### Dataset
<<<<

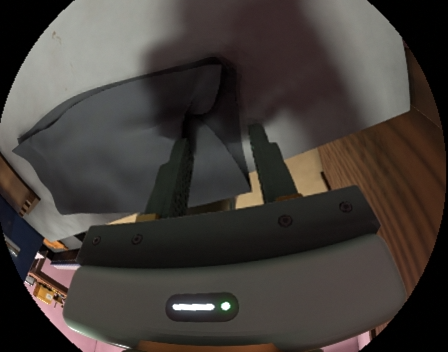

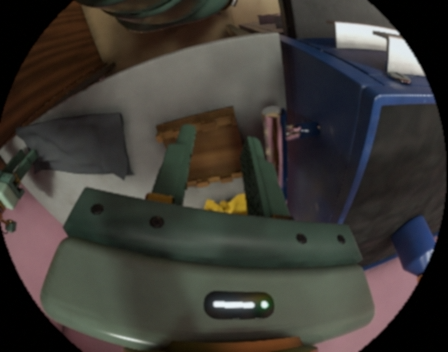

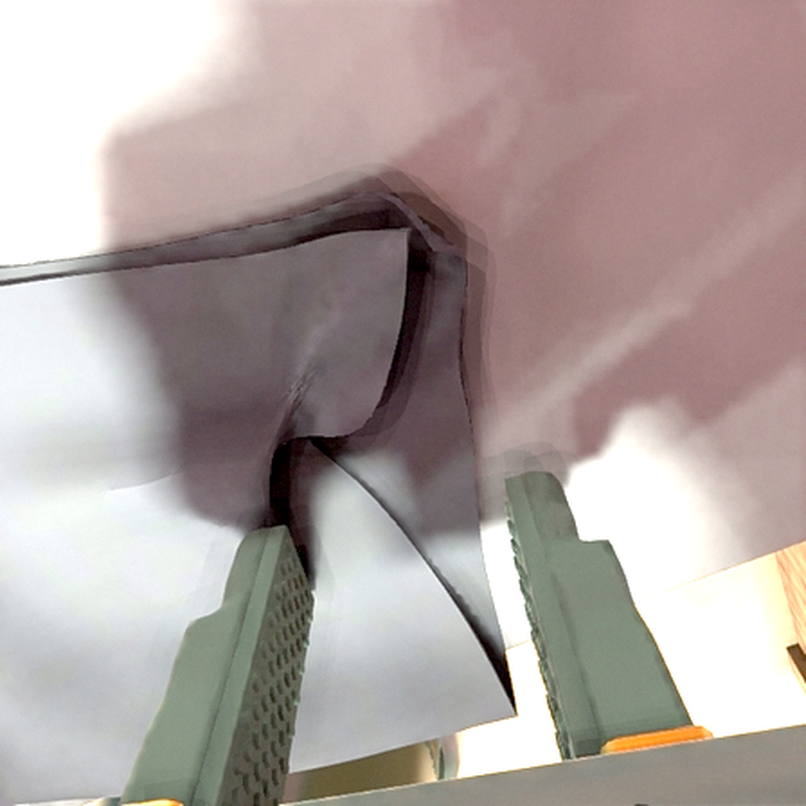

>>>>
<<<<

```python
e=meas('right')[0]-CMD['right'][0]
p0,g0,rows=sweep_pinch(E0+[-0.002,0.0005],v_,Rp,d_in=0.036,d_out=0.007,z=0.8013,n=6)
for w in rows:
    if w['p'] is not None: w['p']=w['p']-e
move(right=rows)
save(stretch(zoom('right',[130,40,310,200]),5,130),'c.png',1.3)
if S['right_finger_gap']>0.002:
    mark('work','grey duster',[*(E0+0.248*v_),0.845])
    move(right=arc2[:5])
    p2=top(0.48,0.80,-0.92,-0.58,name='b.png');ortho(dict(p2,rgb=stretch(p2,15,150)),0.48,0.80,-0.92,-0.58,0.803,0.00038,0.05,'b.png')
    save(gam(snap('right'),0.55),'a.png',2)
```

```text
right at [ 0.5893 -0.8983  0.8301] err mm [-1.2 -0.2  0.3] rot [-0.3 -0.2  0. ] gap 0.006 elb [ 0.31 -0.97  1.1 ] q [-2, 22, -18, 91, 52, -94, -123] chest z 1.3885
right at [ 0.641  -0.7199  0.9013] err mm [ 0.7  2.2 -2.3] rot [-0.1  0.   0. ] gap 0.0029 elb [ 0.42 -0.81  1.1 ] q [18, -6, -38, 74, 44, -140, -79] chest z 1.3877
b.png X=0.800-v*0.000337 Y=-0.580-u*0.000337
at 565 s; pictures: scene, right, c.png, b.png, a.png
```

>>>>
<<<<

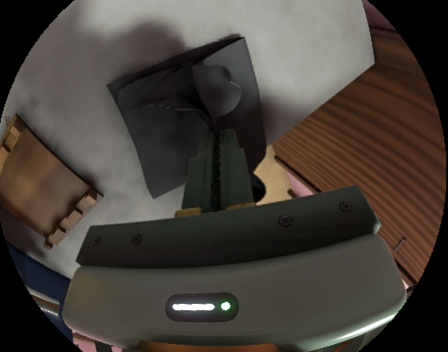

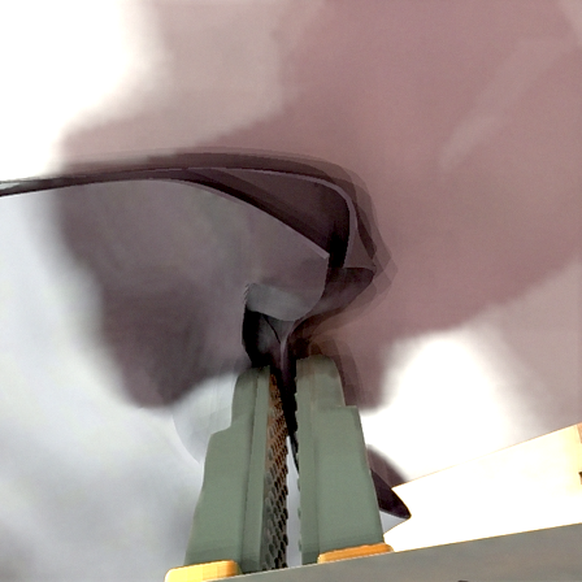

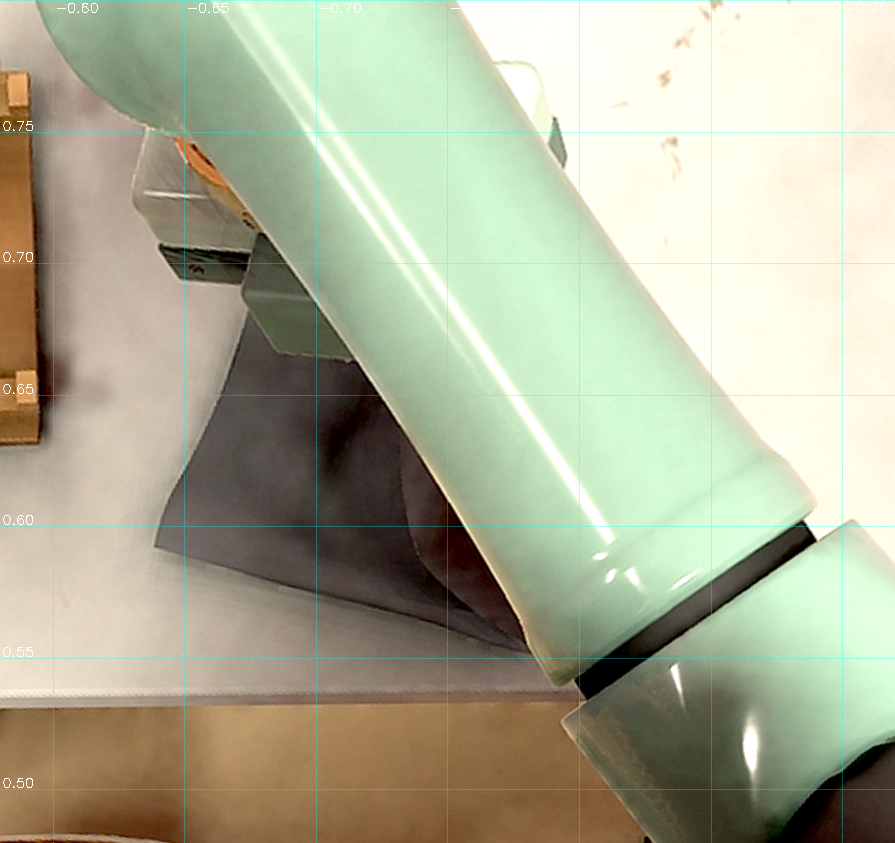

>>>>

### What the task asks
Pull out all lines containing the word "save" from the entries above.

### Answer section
save(stretch(zoom('right',[130,40,310,200]),5,130),'c.png',1.3)
    save(gam(snap('right'),0.55),'a.png',2)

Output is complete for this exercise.